Aydemir, “Devletimizin dili selamdır; ama o selam, caydırıcı bir omurga üzerinde yükseliyorsa muhataplar daha temkinli olur” ifadesini kullandı.
Aydemir, sözlerini Suriye eksenine kaydırırken, Fidan’ın Suriye’ye ilişkin değerlendirmelerinin Türkiye için “birincil güvenlik meselesi” vurgusunu pekiştirdiğini belirtti. Aydemir, Suriye’deki gelişmelerin doğrudan Türkiye’nin toprak bütünlüğü ve vatandaş güvenliğiyle ilgili olduğunu söyledi.
SURİYE, YPG VE SABIR ÇİZELGESİ
Aydemir’e göre, Fidan’ın kullandığı zamanlama dili — belli bir sabır aralığı tanıma ve eşiğin aşılması durumunda müdahil olma sinyali — akıllı bir stratejinin göstergesi. Bu zamanlama, bölgedeki aktörlere açık mesaj içeriyor.
Aydemir, Suriye’deki bazı yerlerde YPG’nin “frene basma” görünümünün (Fidan’ın metnindeki ifadeye atfen) henüz Türkiye’nin güvenlik taleplerini karşılamaya yetmediğini söyledi. Türkiye’nin beklentileri somut adımlar ve açıklamalar olarak sıralanmalı diyor.
Aydemir, eski Türkçe nüansıyla ekledi: “Sabır siyaseti, dayanaklı iradenin işaretidir; lakin sabrın dâimî olduğunu kimse sanmasın.” Bu ifadeyle, Türkiye’nin diplomatik sabrının sınırsız olmadığını vurguladı.
Aydemir, YPG’nin çekilmesi ve silah sistemlerinin bertarafı gibi taleplerin yerine getirilmemesi halinde daha sert adımların gündeme gelebileceğini, yılbaşından sonra zamanlamanın değişebileceğini ima etti.

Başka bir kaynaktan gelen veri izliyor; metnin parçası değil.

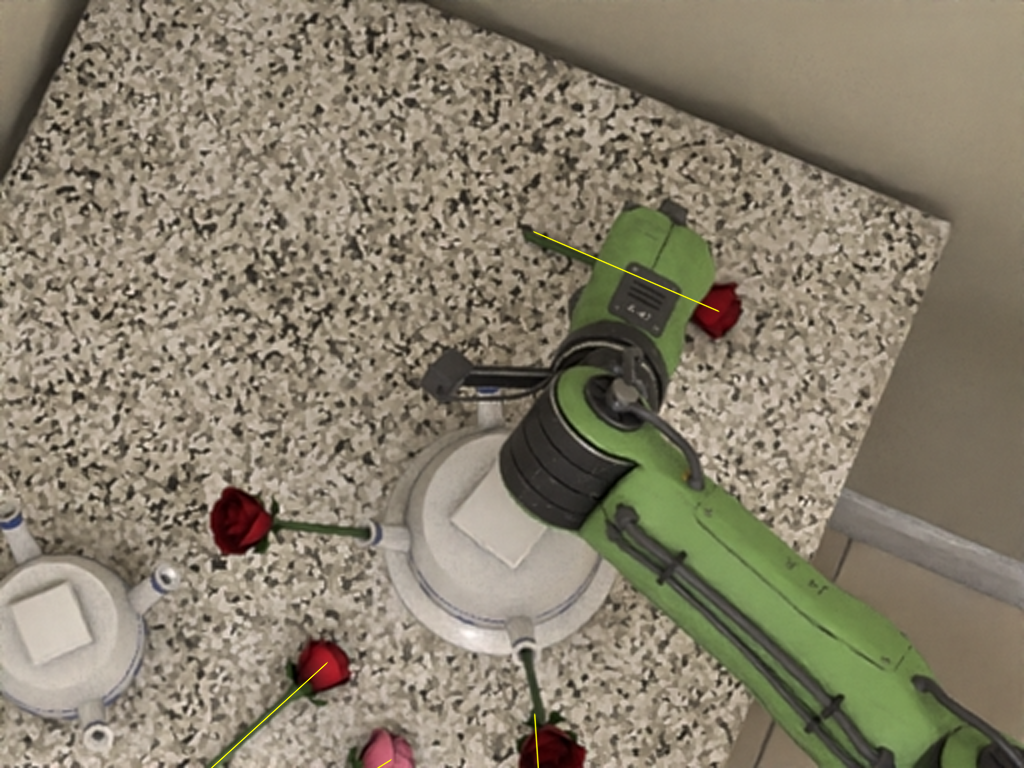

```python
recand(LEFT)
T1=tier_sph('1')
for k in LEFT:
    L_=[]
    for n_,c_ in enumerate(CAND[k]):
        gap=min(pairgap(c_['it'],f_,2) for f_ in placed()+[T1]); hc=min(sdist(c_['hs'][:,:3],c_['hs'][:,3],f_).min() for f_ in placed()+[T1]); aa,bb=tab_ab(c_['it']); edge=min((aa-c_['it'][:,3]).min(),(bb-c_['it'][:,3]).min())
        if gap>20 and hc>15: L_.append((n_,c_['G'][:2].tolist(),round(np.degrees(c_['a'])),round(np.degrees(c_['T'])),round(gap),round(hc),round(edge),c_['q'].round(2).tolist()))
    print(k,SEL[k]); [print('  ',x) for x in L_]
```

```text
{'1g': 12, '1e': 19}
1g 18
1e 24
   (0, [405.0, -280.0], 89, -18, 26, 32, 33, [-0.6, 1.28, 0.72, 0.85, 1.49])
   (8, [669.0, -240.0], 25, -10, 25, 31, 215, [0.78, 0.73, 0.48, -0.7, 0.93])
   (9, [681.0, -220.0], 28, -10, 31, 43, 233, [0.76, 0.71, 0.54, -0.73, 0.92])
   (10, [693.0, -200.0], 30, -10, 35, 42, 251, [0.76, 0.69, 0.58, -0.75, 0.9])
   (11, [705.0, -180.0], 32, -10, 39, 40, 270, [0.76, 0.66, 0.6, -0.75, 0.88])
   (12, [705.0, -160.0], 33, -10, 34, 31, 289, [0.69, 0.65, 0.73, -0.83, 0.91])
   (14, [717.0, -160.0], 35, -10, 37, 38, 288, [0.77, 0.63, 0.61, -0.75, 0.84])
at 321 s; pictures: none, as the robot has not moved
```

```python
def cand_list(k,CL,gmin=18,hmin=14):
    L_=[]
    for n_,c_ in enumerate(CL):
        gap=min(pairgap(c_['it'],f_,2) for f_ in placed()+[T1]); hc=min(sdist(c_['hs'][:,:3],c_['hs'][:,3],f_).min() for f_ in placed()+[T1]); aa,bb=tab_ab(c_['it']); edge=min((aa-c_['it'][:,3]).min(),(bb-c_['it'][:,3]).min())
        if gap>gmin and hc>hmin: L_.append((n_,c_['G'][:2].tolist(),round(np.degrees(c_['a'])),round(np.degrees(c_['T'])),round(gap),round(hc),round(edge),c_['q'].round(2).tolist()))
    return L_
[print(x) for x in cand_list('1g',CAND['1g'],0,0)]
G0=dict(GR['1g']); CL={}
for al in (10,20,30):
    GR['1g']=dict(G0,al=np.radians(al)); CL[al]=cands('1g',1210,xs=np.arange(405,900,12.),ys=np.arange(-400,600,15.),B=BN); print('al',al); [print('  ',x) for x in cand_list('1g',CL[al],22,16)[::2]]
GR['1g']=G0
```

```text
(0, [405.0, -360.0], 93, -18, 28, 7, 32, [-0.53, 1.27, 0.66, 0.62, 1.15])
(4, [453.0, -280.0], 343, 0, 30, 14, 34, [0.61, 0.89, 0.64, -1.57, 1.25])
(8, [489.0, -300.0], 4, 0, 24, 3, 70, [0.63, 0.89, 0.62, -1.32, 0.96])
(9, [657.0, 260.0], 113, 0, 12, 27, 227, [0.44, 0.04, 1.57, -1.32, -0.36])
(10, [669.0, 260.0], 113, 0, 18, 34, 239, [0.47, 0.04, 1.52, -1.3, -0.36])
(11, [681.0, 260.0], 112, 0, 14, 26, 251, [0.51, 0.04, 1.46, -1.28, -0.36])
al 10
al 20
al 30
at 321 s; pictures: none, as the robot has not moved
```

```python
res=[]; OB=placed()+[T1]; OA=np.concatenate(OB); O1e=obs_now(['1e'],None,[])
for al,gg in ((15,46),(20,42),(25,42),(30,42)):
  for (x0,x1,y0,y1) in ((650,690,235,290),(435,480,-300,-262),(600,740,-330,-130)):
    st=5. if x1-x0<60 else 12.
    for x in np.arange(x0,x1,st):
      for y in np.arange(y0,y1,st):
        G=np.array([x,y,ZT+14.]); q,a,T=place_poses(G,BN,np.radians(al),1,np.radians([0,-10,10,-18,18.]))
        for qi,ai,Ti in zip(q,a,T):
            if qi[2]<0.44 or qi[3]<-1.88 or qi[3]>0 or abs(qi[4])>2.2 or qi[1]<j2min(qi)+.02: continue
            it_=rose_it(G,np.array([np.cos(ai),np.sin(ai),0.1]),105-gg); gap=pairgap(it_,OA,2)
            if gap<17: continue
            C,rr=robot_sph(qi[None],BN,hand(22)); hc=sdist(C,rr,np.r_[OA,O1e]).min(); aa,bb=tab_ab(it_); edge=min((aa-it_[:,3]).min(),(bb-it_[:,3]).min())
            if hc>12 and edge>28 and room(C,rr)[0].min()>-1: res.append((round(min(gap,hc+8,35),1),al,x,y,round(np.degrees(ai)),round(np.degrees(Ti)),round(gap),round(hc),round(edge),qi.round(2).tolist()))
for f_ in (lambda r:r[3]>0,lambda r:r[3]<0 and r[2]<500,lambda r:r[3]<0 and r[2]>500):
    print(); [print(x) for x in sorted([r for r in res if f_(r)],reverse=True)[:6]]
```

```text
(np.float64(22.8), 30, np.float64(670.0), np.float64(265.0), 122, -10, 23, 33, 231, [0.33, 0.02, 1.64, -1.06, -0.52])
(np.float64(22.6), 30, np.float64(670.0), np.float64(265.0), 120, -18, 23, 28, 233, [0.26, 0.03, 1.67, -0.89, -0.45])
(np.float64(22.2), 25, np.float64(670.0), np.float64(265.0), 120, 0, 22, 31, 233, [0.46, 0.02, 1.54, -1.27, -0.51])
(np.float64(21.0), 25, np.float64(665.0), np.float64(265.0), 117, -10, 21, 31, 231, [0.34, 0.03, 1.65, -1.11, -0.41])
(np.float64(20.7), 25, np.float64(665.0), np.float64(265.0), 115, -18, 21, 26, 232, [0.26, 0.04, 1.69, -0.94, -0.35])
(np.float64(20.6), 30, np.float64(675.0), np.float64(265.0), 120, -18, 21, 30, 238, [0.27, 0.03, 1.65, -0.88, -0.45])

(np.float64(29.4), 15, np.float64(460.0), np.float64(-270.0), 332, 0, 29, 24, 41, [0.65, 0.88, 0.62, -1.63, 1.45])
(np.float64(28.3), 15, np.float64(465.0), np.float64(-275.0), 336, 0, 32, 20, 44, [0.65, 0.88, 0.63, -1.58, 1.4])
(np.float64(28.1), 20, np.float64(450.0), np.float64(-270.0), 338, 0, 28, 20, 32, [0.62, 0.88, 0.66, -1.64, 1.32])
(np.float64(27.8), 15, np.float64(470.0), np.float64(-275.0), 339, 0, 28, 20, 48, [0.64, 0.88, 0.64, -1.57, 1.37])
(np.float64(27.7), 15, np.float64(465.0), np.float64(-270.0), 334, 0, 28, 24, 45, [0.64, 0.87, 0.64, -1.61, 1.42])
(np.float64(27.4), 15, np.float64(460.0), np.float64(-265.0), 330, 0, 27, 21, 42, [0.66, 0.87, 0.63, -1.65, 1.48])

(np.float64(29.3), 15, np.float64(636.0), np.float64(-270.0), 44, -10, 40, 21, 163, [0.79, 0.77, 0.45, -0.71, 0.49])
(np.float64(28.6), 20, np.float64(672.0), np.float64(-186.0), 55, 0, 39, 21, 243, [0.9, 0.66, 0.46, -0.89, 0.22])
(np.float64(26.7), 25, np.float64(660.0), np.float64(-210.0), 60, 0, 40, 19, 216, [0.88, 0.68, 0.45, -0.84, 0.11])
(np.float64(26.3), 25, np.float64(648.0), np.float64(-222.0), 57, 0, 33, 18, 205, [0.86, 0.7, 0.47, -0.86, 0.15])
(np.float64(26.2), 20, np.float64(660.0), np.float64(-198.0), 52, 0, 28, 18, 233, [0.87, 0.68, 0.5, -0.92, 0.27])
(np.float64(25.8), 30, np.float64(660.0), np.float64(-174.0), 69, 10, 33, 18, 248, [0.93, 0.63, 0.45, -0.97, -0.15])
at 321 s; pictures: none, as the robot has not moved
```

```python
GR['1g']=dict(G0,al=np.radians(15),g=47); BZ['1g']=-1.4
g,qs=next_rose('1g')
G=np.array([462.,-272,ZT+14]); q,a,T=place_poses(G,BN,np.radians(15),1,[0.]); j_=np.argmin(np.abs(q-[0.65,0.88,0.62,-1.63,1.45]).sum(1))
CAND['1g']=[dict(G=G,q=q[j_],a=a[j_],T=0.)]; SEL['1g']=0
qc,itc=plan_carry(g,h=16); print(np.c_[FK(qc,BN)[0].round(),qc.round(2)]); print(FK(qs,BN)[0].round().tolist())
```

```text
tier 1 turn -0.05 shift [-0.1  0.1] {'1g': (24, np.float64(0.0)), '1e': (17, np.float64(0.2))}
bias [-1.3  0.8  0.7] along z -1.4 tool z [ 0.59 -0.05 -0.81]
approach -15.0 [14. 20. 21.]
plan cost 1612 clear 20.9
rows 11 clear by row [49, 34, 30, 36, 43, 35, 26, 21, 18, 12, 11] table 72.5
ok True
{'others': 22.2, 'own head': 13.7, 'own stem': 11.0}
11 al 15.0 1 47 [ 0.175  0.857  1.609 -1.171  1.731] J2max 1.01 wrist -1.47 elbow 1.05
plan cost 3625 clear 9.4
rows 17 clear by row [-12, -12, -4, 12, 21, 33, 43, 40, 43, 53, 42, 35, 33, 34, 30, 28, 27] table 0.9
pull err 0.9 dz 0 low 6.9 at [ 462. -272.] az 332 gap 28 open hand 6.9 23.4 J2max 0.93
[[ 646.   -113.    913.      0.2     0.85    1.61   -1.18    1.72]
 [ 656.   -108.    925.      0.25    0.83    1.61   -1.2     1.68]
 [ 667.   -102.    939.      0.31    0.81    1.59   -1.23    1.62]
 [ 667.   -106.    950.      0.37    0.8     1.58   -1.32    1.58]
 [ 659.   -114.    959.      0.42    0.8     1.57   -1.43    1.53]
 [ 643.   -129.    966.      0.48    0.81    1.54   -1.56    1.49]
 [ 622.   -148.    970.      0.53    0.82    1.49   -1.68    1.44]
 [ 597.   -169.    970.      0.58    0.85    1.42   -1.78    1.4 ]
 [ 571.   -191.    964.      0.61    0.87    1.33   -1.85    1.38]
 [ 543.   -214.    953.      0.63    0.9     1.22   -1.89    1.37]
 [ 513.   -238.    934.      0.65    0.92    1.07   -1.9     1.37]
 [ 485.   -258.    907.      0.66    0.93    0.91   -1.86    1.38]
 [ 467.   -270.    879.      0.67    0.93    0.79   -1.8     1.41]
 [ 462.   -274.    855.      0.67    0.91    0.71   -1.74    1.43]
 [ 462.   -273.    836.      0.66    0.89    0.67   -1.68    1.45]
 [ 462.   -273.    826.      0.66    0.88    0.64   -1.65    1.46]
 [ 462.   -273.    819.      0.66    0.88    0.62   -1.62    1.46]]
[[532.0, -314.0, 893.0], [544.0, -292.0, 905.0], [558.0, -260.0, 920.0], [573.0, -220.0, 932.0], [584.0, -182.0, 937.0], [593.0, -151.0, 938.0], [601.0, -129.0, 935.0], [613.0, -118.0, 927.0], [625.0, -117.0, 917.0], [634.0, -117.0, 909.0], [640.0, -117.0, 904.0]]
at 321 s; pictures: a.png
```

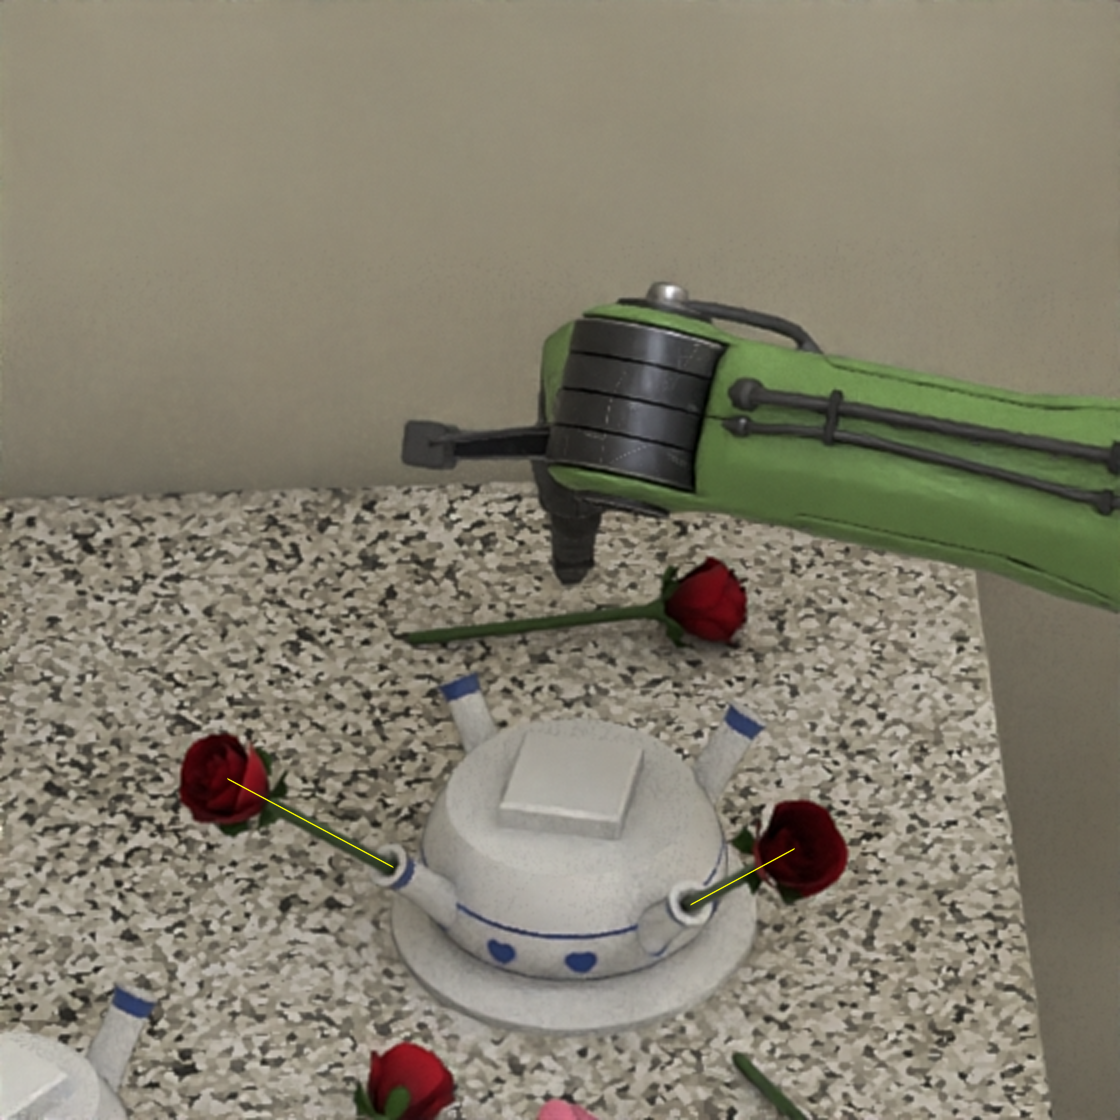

ULUSLARARASI BİLGİLENDİRME VE MEŞRU ZEMİN OLUŞTURMA
Aydemir’e göre, Fidan’ın ısrarla uluslararası hatları bilgilendirme yaklaşımı stratejik bir manevradır: Olası bir krizde “biz size söyledik” kaydıyla meşruiyet zemini oluşturmak önemlidir.
Aydemir, “Emperyalizmle işbirliğine dayanan çözümler, aziz milletimizi uluslararası bir pazarlığın aracı haline getirir” diyerek yerel aktörlerin uluslararası oyunlarla kullanılmasına karşı uyardı.
Aydemir, parlamenter kimlikleriyle hem diplomatik hem hukuki argümanları harmanlayarak Türkiye’nin hem masada hem sahada haklarını koruma iradesini savundu.